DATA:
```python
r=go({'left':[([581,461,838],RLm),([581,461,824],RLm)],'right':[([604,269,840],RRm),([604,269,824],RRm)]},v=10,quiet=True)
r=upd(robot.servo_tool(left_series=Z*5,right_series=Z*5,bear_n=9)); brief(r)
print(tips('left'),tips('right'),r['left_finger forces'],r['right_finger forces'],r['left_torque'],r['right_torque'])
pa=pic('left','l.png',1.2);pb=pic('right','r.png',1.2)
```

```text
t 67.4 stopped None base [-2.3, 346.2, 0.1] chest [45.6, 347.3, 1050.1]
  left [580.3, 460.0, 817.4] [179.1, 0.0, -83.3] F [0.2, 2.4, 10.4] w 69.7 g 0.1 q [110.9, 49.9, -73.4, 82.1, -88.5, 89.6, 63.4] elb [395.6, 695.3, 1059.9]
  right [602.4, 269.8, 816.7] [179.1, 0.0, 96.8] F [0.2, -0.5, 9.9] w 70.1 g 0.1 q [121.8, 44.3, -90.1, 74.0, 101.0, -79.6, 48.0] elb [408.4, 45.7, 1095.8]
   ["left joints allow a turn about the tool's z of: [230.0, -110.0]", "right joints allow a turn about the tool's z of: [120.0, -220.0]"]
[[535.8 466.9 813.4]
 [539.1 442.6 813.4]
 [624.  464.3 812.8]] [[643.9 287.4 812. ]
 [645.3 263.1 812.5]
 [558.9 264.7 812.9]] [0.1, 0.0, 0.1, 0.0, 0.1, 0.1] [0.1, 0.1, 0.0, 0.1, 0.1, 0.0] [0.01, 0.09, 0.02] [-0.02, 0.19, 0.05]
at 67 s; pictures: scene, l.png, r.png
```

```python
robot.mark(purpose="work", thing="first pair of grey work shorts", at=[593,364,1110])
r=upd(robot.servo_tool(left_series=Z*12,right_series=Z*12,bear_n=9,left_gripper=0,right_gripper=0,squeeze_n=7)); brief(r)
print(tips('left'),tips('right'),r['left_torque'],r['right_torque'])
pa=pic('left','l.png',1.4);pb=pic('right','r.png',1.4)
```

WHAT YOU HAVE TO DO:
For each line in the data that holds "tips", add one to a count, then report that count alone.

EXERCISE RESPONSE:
2